Tennessee death row inmate claims intellectual disability

This file photo provided by Tennessee Department of Correction shows Pervis Payne. Lawyers for Tennessee death row inmate Payne say a knife, a bloody washcloth and other evidence should be DNA tested before his scheduled execution in December 2020. (Tennessee Department of Correction via AP, File)
This file photo provided by Tennessee Department of Correction shows Pervis Payne. Lawyers for Tennessee death row inmate Payne say a knife, a bloody washcloth and other evidence should be DNA tested before his scheduled execution in December 2020. (Tennessee Department of Correction via AP, File)
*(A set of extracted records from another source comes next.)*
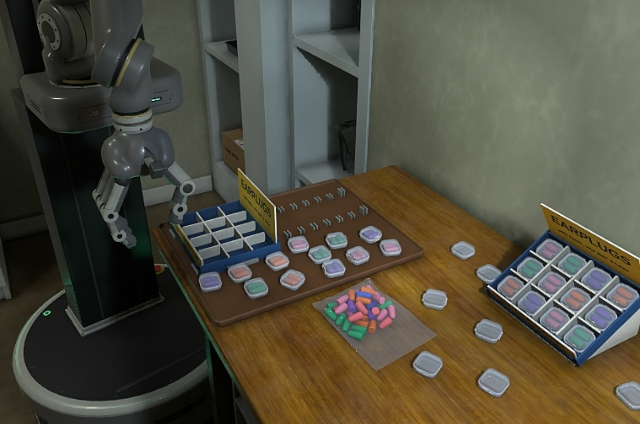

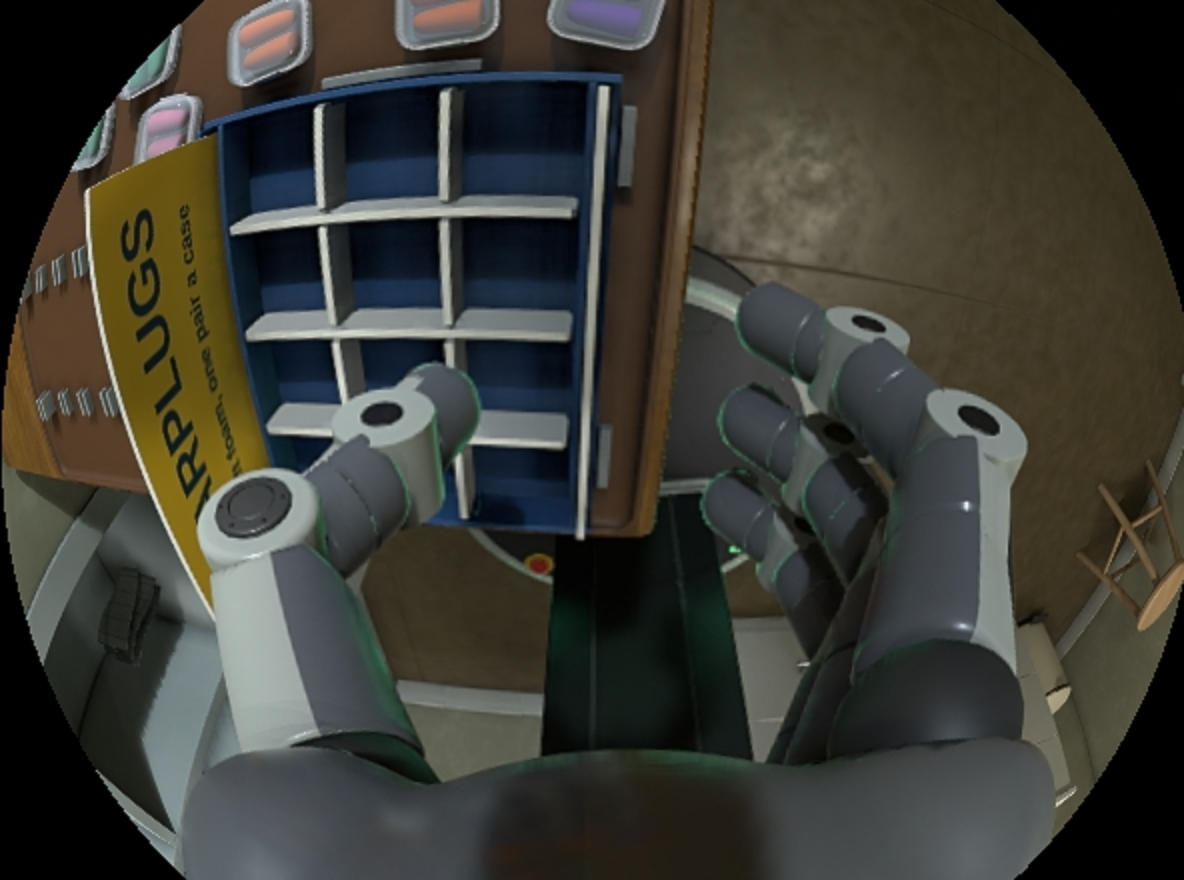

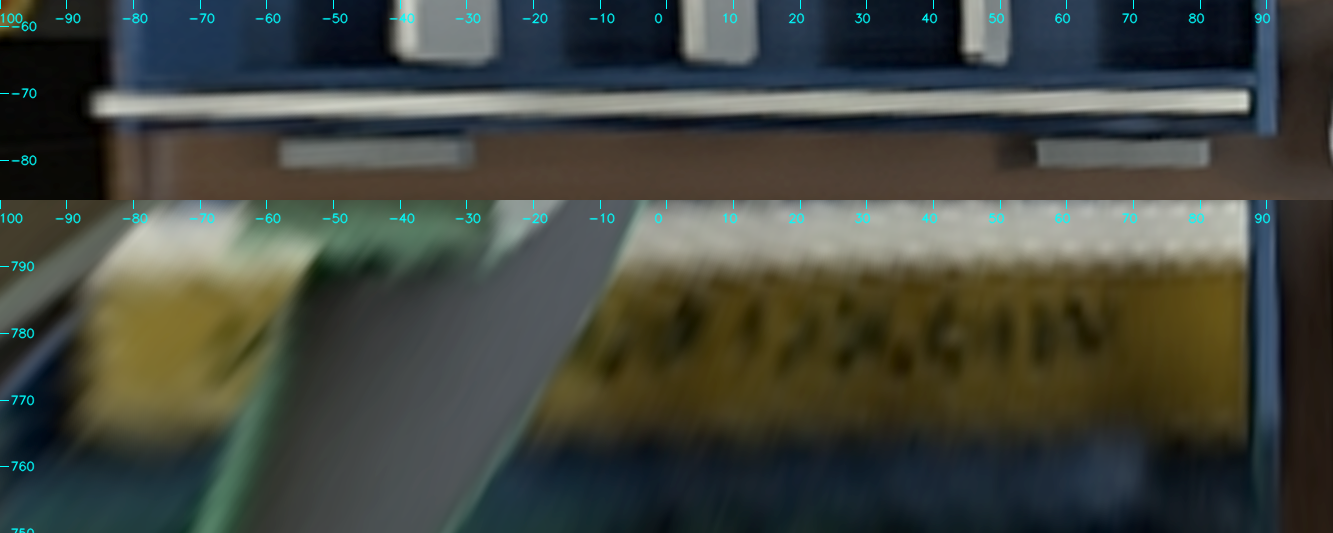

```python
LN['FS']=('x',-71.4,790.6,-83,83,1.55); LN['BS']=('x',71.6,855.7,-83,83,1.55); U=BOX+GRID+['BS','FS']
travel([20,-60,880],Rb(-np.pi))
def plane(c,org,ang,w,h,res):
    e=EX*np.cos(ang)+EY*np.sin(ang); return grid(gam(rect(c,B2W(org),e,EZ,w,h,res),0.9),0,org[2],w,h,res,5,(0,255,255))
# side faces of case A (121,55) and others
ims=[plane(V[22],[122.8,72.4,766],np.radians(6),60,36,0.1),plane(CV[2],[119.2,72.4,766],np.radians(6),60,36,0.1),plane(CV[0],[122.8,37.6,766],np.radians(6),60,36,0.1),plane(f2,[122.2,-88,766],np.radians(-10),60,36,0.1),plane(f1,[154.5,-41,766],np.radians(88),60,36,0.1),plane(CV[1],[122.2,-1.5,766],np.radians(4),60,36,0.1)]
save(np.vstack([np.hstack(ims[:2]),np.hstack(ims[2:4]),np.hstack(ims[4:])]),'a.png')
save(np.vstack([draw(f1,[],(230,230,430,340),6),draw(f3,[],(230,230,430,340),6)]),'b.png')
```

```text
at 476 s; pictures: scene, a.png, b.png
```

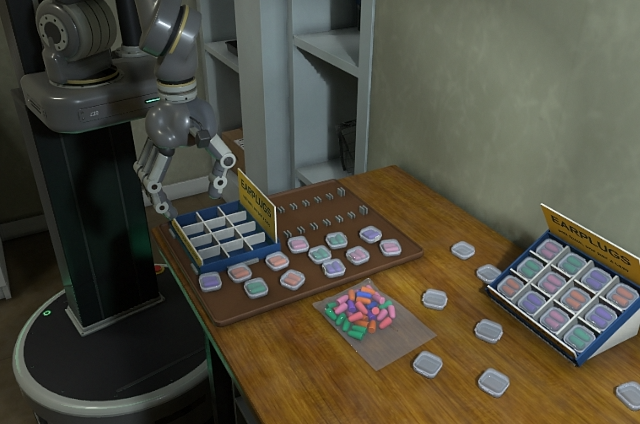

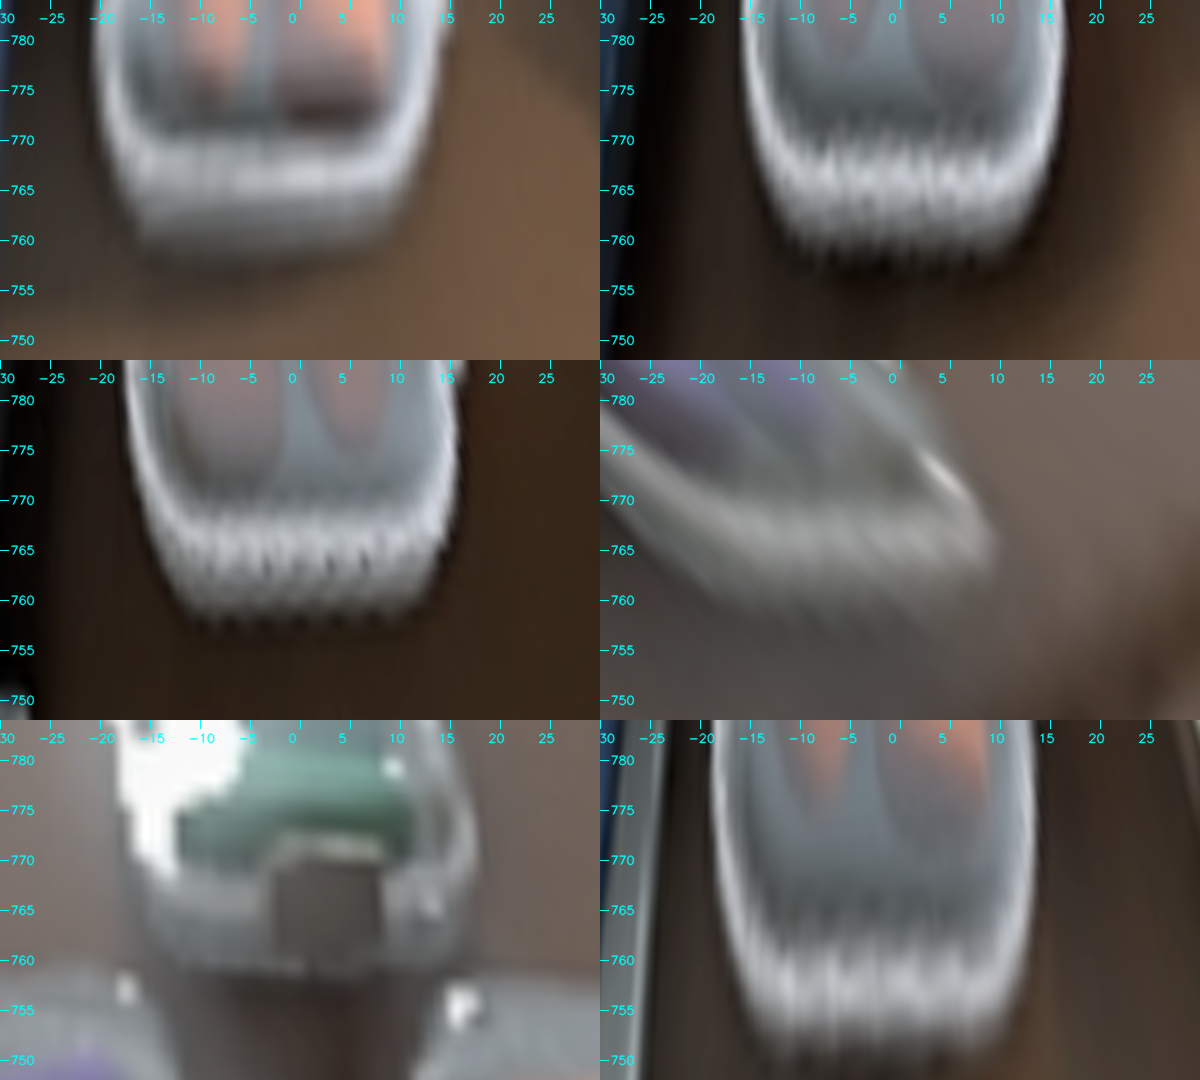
NASHVILLE, Tenn. (AP) - A Tennessee death row inmate is asking a federal judge to postpone his December execution, saying that he is intellectually disabled.

The U.S. Supreme Court has ruled that executing an intellectually disabled person violates the Eighth Amendment's prohibition on cruel and unusual punishment. In a court filing on Monday, attorneys for Pervis Payne argue that in Tennessee, however, there is no procedure to allow Payne to bring his claim of intellectual disability before the courts.

Tennessee has its own law forbidding the execution of the intellectually disabled, but that law does not contain a mechanism for people to reopen their cases if they were sentenced before the law went into effect, according to the court filing. State Rep. G. A. Hardaway has said he intends to file a bill to address the problem, but the next legislative session does not begin until January. Payne's execution date is Dec. 3. In his petition to the federal court in Nashville, Payne asks the judge to postpone his execution until after Tennessee's law is amended and a court examines his intellectual disability claim.

Payne was sentenced to death in a Memphis court for the 1987 stabbing deaths of Charisse Christopher and her 2-year-old daughter, Lacie Jo. Christopher's son, Nicholas, who was 3 at the time, was also stabbed but survived. Payne, who is Black, has always maintained his innocence. He told police he was at Christopher's apartment building to meet his girlfriend when heard the victims, who were white, and tried to help them. Then he panicked when he saw a white policeman and ran away.

In a separate petition filed in state court, Payne is asking a judge to order that DNA evidence in his case be tested. The Memphis district attorney opposes the testing and a ruling is expected Wednesday.

The Monday filing claims the evidence of Payne's intellectual disability is "unassailable." In addition to IQ testing, attorneys spoke to people who knew Payne as a young man and said Payne could barely read or write, could not follow complex directions, couldn't use a ruler, count money or iron clothes.

A spokesperson for the Tennessee Attorney General's Office said they have no comment on Payne's petition.

In a news release from Payne's attorneys, Katie Powers, a past president of the Tennessee Disability Coalition, said the U.S. Supreme Court banned the execution of people with intellectual disability because it "recognized that people with intellectual disability present 'a special risk of wrongful execution' because they have trouble assisting their attorneys and make poor witnesses on their own behalf. This is precisely what happened to Pervis Payne."

The U.S. Supreme Court declined to hear a similar case out of Tennessee in July. In that case, lawyers for David Keen said tests from 2008 and 2010 prove Keen's intellectual disability, but there is no procedural mechanism to reopen Keen's case and present the evidence to a court. Attorneys for the state opposed Keen's petition, arguing, in part, that Keen was not intellectually disabled.